The Covid-19 pandemic is expected to have a lingering impact on the consumption of several non-essential goods and services, on which the state governments in India levy State Goods and Services Tax (SGST), which is a key source of their own tax revenues. Icra expects the SGST collections to contract by 30 per cent to Rs. 3.5 trillion in FY2021 from Rs five trillion in FY2020. This is less than half of Icra’s estimate of the aggregate protected revenues of the state governments of Rs 7.7 trillion.
According to the report, GST compensation
cess, which is levied on some specific items including automobiles and coal, for compensating the states’ shortfall in their SGST collections relative to their protected SGST revenues, would halve to Rs 494 billion in FY2021 from Rs one trillion in FY2020. This mainly reflects the expectation of muted demand for discretionary items, including automobiles, in the light of the ongoing Covid-19 crisis.
While the Union government recently increased the net borrowing ceiling of the state governments to five per cent of Gross State Domestic Product (GSDP) in FY2021 from three per cent of GSDP, to address the expected shortfall in their revenues because of the Covid-19 crisis, the increase in unconditional borrowings is limited to 0.5 per cent of GSDP only.
“We estimate the additional unconditional net borrowing of the states for FY2021 at Rs one trillion, which would be adequate to offset only a fourth of the aforementioned gap of Rs. 3.9 trillion between the GST compensation
required and available cess collections.
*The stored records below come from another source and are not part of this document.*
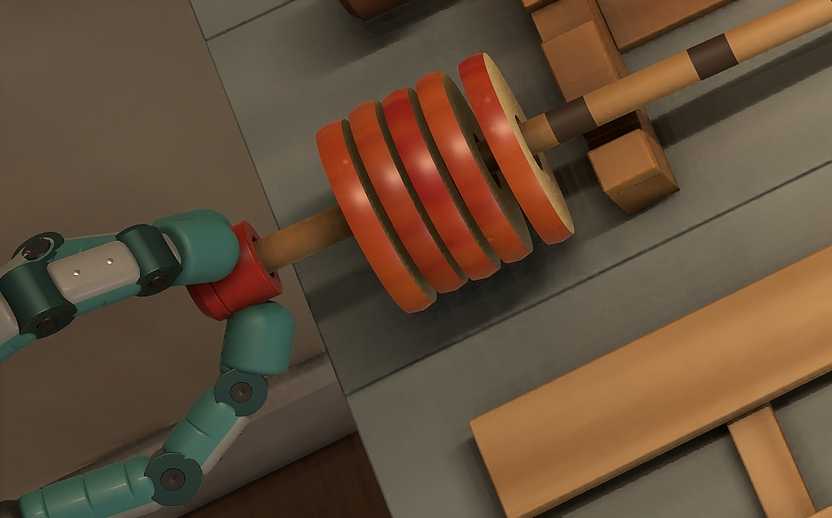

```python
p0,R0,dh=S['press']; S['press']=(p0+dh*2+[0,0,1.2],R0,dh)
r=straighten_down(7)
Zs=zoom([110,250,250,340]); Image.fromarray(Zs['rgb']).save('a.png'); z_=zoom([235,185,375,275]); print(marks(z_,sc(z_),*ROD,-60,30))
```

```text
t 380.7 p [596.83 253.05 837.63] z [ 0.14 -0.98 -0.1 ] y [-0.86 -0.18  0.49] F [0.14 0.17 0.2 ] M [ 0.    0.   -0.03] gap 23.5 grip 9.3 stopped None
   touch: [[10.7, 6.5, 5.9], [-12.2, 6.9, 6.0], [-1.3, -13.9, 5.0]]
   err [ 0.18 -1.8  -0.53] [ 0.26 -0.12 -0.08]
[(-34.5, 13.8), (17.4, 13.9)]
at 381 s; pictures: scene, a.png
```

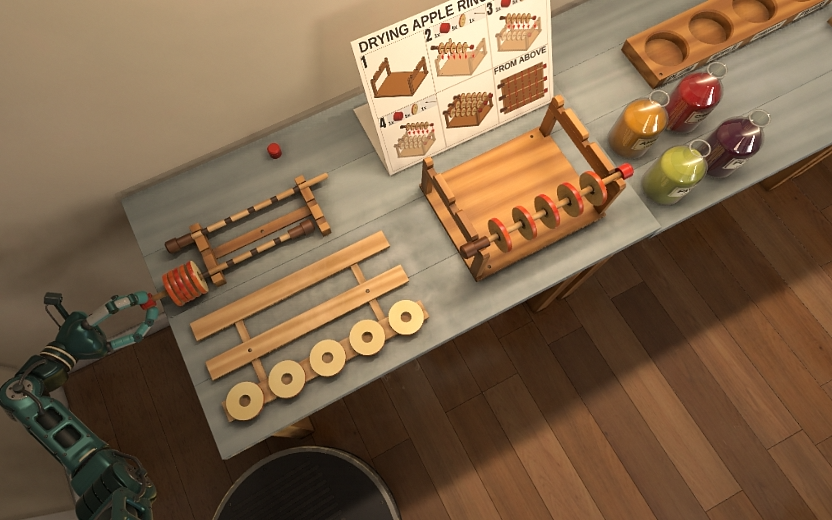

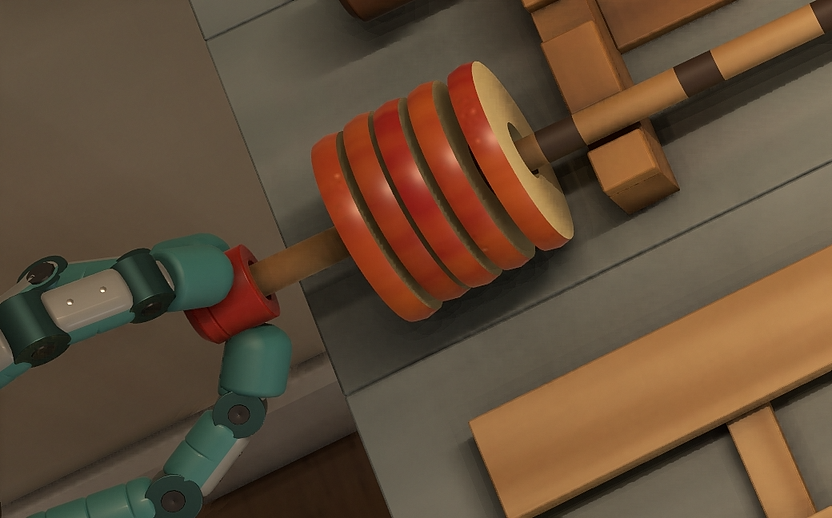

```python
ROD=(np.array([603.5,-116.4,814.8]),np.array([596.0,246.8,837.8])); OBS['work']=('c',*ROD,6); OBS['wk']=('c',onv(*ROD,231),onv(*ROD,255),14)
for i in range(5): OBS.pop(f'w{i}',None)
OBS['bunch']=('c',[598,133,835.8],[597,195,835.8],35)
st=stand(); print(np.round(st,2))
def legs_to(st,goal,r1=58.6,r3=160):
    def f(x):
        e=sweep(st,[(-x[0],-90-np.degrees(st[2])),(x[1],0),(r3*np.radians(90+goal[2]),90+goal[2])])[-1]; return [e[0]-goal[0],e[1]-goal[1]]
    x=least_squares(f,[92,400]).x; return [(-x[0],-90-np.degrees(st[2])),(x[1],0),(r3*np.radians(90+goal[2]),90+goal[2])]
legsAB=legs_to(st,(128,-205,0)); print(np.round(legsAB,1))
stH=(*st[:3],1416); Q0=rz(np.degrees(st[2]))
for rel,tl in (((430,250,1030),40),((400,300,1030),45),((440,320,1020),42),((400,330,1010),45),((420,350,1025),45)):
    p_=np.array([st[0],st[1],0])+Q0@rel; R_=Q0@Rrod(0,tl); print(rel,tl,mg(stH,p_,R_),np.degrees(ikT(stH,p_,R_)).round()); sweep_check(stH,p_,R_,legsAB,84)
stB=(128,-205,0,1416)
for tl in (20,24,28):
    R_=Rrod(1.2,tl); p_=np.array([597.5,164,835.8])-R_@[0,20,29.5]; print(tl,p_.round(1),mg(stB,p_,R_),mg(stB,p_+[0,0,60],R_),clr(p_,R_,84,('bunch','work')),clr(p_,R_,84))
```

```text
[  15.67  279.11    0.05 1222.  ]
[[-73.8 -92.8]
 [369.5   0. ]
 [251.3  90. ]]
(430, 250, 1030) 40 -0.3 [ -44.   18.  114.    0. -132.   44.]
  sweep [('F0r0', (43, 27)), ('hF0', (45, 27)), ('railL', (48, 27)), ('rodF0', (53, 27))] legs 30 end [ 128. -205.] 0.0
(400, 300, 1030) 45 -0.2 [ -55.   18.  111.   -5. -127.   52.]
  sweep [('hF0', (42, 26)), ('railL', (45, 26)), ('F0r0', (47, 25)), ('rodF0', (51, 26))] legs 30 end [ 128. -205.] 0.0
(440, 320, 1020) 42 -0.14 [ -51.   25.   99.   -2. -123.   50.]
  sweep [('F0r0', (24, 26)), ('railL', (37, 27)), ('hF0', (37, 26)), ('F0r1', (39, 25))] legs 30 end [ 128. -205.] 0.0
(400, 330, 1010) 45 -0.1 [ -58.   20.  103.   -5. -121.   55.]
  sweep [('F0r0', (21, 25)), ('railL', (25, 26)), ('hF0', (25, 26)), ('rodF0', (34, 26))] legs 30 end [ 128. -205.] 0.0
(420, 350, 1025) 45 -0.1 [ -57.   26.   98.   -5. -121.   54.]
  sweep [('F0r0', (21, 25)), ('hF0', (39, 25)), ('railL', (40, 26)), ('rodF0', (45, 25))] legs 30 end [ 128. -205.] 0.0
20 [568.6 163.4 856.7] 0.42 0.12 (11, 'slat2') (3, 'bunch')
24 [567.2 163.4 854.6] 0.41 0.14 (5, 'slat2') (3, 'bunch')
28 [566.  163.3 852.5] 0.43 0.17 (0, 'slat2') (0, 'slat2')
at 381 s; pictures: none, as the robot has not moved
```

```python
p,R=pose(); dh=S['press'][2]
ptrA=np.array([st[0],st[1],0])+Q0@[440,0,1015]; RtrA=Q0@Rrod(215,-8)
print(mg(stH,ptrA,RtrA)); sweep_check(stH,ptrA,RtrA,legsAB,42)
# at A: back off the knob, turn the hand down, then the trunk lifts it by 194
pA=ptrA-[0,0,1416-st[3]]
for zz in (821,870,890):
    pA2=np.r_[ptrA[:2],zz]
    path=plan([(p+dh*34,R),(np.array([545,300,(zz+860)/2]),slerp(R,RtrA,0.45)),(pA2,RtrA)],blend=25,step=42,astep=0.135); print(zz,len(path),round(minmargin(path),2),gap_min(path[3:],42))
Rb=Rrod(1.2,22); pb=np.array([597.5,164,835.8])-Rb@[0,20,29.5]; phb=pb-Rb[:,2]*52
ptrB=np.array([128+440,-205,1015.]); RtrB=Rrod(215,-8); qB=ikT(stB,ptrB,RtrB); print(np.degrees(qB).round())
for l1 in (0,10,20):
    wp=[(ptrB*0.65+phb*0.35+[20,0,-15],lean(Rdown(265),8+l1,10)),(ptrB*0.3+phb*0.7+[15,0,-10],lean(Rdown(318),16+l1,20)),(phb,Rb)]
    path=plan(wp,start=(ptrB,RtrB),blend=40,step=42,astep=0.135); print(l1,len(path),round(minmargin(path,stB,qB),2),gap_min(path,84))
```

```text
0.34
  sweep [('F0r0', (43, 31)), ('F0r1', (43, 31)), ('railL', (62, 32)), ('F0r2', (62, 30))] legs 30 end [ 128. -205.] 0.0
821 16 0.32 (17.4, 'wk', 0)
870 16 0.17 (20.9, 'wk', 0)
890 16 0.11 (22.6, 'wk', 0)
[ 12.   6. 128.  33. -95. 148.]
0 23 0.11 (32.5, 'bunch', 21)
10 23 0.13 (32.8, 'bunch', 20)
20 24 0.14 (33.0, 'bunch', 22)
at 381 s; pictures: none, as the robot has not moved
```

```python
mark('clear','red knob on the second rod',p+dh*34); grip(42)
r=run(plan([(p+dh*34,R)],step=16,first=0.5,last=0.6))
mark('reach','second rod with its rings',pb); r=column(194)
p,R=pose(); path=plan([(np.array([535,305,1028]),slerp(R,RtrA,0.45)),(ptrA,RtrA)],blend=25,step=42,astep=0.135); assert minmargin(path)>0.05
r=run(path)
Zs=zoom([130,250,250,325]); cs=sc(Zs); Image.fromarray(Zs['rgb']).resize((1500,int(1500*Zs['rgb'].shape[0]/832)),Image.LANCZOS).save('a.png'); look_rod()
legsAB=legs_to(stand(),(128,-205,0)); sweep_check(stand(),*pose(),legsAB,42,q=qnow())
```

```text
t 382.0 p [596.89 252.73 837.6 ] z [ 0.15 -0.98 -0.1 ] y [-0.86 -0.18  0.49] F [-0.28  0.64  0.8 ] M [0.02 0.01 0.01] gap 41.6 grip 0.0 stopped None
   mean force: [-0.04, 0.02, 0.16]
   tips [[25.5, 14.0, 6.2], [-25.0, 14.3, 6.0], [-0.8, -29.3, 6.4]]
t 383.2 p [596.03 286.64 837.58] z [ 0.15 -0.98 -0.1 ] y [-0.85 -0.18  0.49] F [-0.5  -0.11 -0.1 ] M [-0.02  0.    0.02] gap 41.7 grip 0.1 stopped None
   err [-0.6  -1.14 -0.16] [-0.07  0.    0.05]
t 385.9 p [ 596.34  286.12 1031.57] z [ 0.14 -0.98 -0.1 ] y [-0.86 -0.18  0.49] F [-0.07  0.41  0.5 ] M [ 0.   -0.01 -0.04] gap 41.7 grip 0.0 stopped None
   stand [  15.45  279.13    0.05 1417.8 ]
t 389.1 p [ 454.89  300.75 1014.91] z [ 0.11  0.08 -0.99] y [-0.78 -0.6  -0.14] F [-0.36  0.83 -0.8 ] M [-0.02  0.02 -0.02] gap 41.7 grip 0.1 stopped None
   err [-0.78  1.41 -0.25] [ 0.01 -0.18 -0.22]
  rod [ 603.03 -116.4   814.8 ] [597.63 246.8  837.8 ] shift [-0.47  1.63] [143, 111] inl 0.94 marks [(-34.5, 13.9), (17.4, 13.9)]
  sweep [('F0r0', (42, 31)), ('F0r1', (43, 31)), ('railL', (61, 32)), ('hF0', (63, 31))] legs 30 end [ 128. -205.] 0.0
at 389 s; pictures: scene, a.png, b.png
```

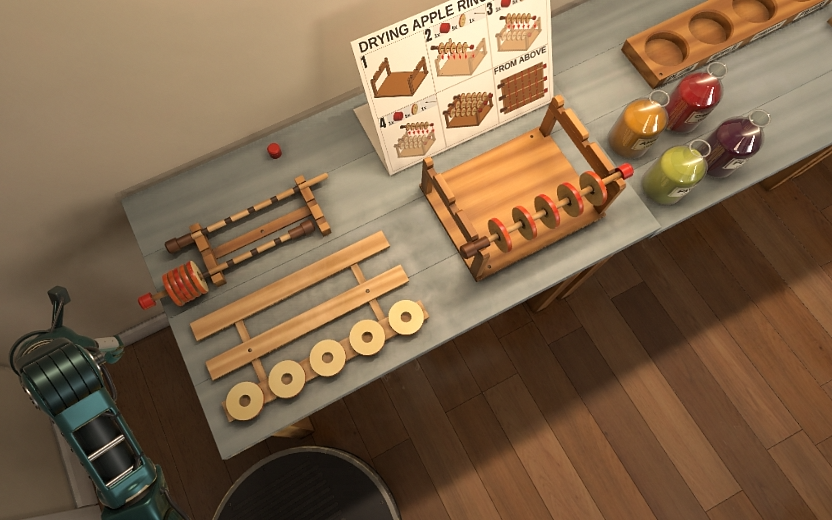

We estimate the conditional borrowing of 1.5 per cent of GSDP permitted to the state governments for FY21 at Rs. 3.0 trillion”, the report by Icra noted.
However, this is linked to the achievement by the state governments of the targets related to four reform areas prescribed by the GoI in FY2021. If the states are unable to achieve these targets and therefore not eligible to borrow the additional 1.5 per cent of GSDP, any mismatches in the magnitude and timing of the release of the GST compensation by the GoI to the state governments will considerably exacerbate the fiscal and liquidity stress that the states are experiencing in the aftermath of the Covid-19 crisis.